I may not be the only observer dying to take that figure and divide it up into tuition-sized chunks. But any conceivable building for 41 Cooper Square would have added to the institution's deficit. The problems, and the likely cause of Cooper's crisis, are much deeper. And wider. "The dealers in money have always been the dangerous class," Peter Cooper wrote in 1883. "There may, at some future day, be a whirlwind precipitated upon the moneyed men of this country." That whirlwind came, of course, as many expected it to. What is striking about the situation at Cooper Union is that no one has taken responsibility for putting the school, that rare and precious place, squarely within its updraft. Here Cooper is no different than a thousand other schools, governments, investment houses. The 2008 crash was not an act of god; it was an act of men in which the board of Cooper, like so many, appears to be complicit as participants. But no one has resigned. No one has held themselves accountable for the failure to manage the patrimony of the school. In a defensive statement released after the tuition announcement, the alumni association representatives on the Cooper board wrote that, among the many options they considered, was a substantial downsizing of the school (killing one or more of its departments), and even the closure of the entire institution. They passed the buck to the students. But they didn't apologize. It's understandable. How do you apologize for ruining something so wonderful? We don't have a tradition of seppuku here.

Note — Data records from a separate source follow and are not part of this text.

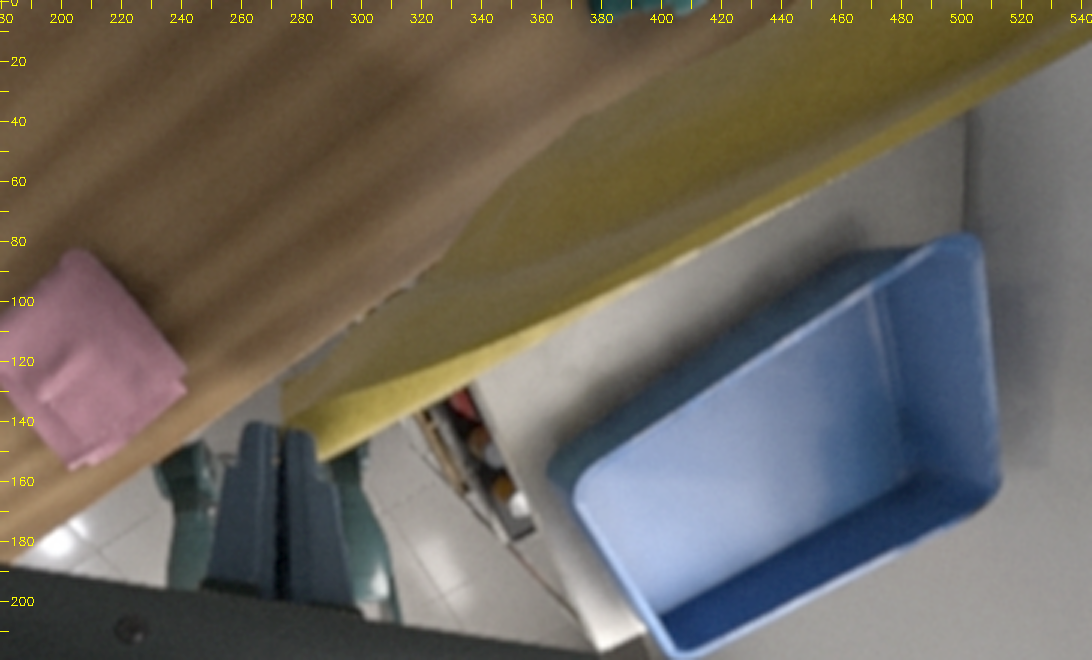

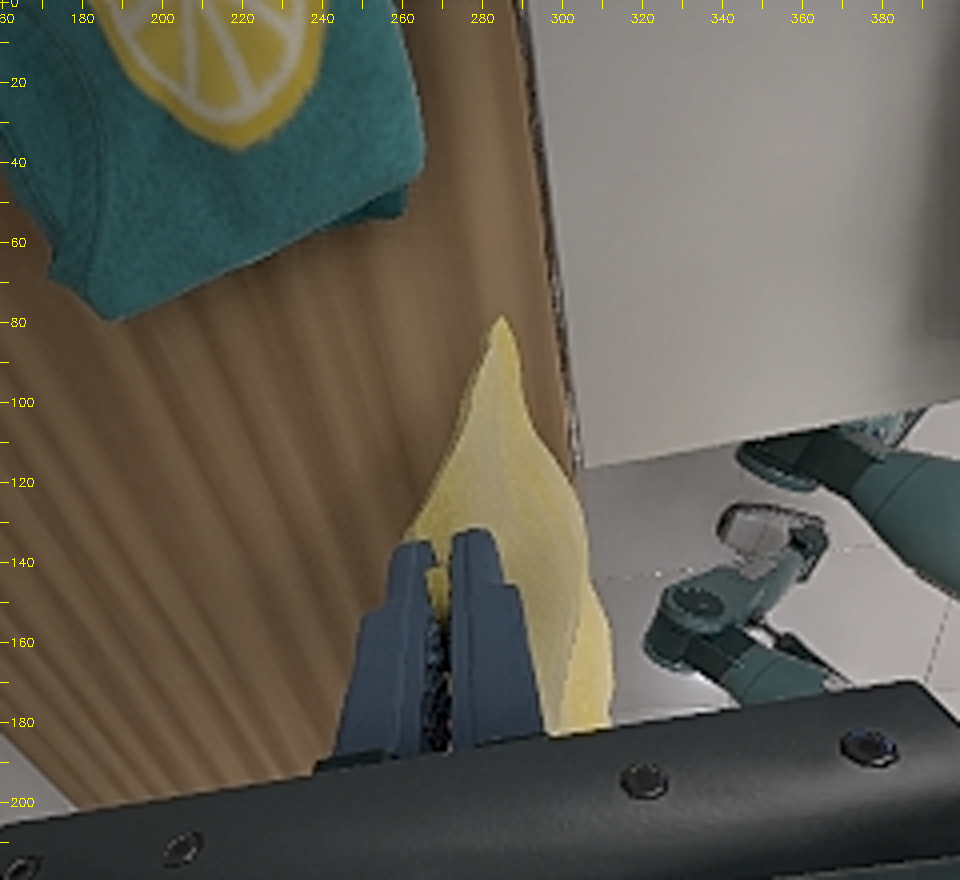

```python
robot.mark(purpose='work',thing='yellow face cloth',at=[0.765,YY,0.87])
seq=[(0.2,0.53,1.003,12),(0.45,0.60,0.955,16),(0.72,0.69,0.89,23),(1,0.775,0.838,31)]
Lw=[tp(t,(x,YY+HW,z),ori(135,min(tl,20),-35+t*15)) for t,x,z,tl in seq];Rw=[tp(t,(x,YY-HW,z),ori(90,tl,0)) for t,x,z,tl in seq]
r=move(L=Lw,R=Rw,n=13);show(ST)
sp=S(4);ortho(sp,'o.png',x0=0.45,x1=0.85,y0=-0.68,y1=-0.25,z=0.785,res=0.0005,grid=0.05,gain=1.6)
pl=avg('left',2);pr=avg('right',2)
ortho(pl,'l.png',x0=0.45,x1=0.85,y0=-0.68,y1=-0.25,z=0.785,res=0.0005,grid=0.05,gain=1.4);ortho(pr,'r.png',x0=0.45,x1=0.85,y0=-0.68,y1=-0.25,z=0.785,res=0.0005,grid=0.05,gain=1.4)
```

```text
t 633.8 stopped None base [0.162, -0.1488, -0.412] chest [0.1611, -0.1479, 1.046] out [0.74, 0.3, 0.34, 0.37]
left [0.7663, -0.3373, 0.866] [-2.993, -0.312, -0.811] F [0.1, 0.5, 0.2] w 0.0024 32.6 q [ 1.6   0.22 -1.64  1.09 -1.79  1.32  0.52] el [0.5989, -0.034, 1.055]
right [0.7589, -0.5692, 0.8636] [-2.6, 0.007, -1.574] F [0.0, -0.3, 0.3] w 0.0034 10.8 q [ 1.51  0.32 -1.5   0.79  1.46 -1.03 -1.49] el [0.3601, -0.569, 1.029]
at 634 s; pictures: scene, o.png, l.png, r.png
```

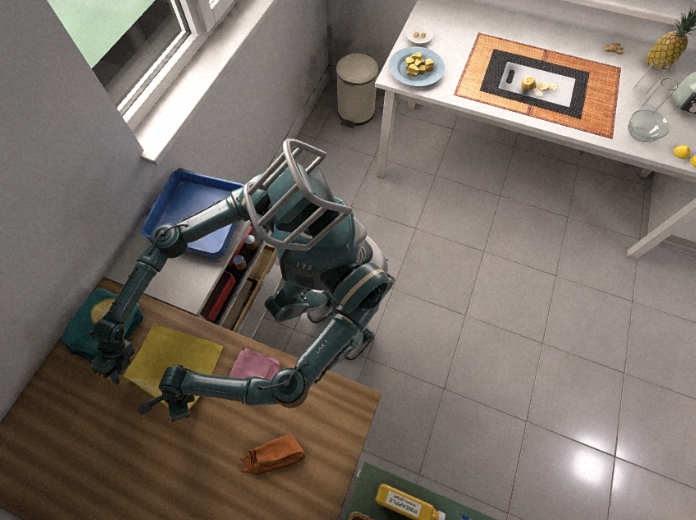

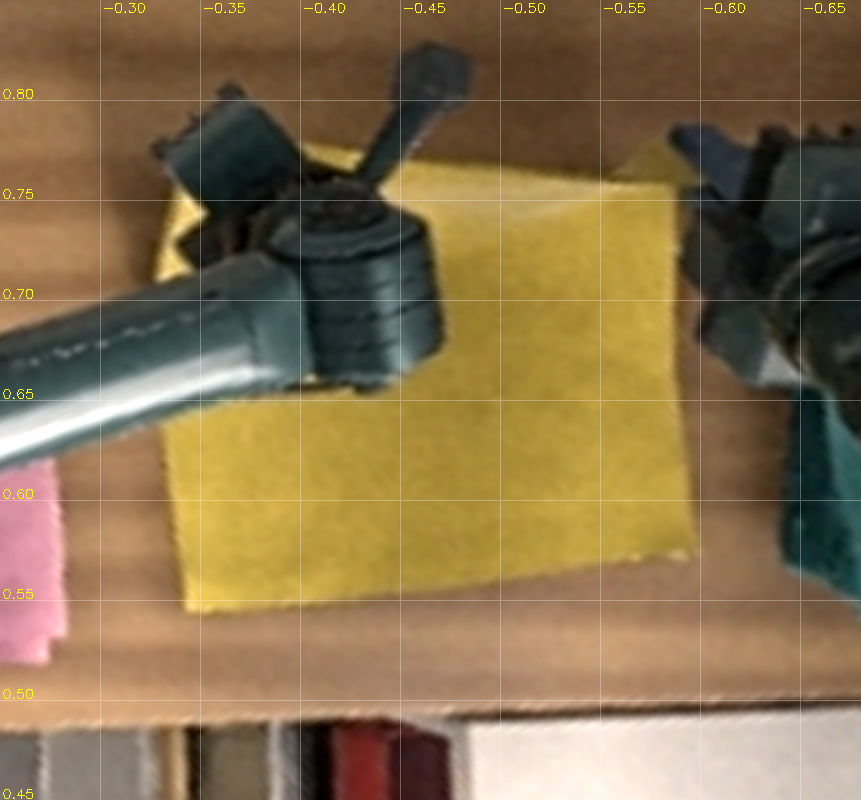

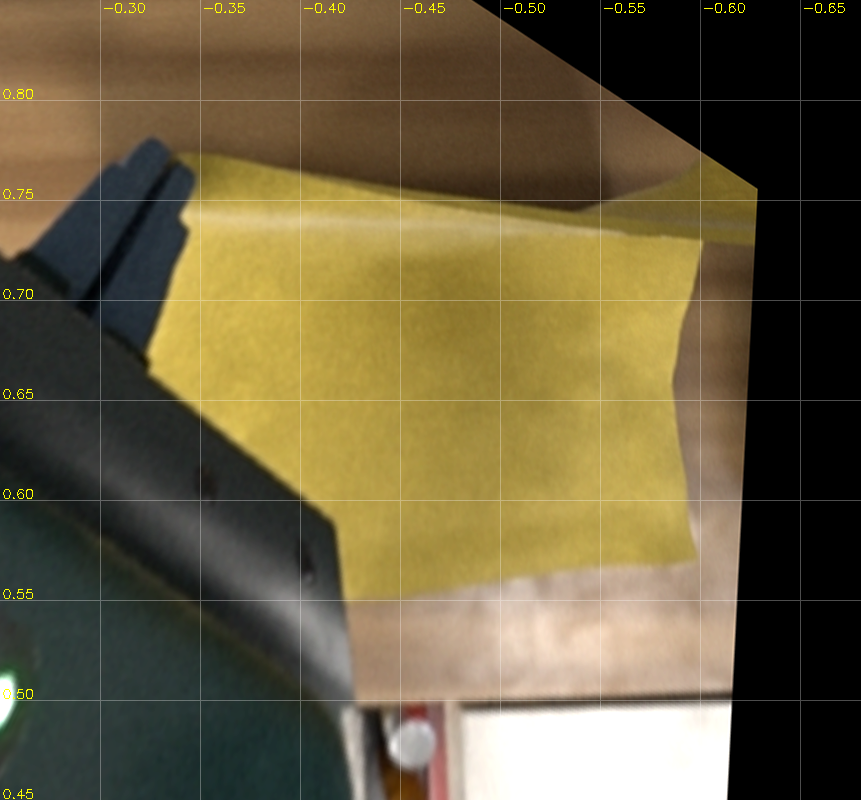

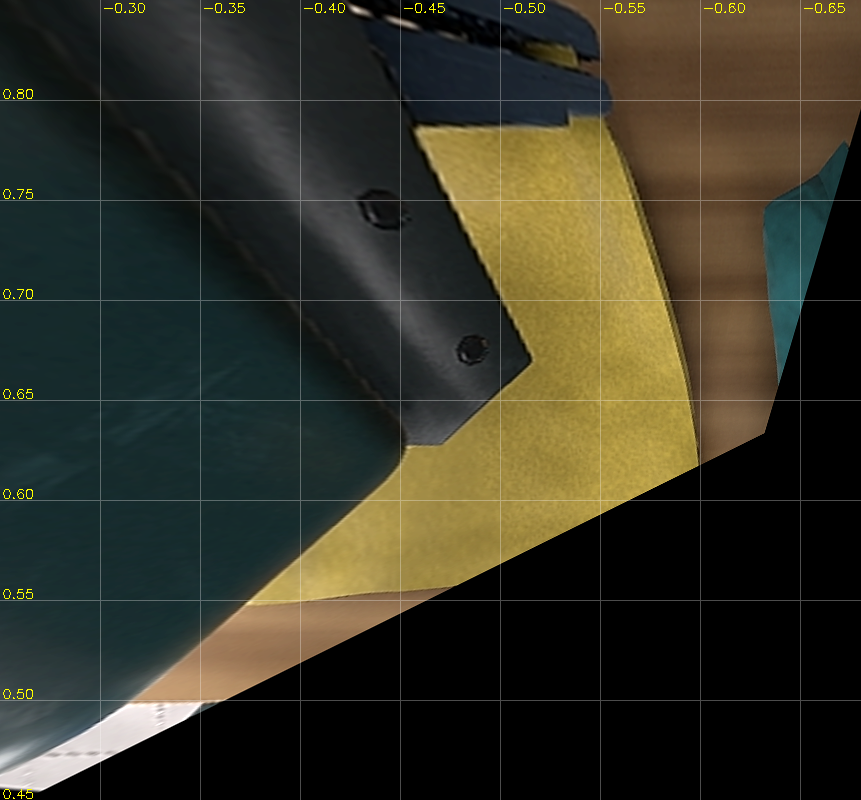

Surely a market-rate Cooper is preferable to no Cooper at all. Surely life will go on. Surely the school, the uniquely egalitarian atmosphere of its studios, the uniquely theoretical accomplishments of its faculty and alumni, will persist. But it will be diminished. Substantial contributions in art and engineering aside, the school's architecture program has been an essential component of professional education for decades, graduating leaders in the field as different as Daniel Libeskind ('70) and T.J. Gottesdiener ('79). Not to mention both Diller ('79) and Scofidio ('55). And the historian Joan Ockman ('80). And famed MoMA curator Arthur Drexler ('47). And Leslie Gill ('82). And Alex Gorlin ('78). And Laurie Hawkinson ('83). And Lee Skolnick ('79). And Evan Douglis ('83). And Toshiko Mori ('76). And Ben Gruzen ('43). And Stan Allen ('81). And Shigeru Ban ('84). And and and—what names wouldn't be on the alumni rolls if Cooper had not been free? What future talents will be thwarted by a lack of funds? We're about to find out, and we'll never know.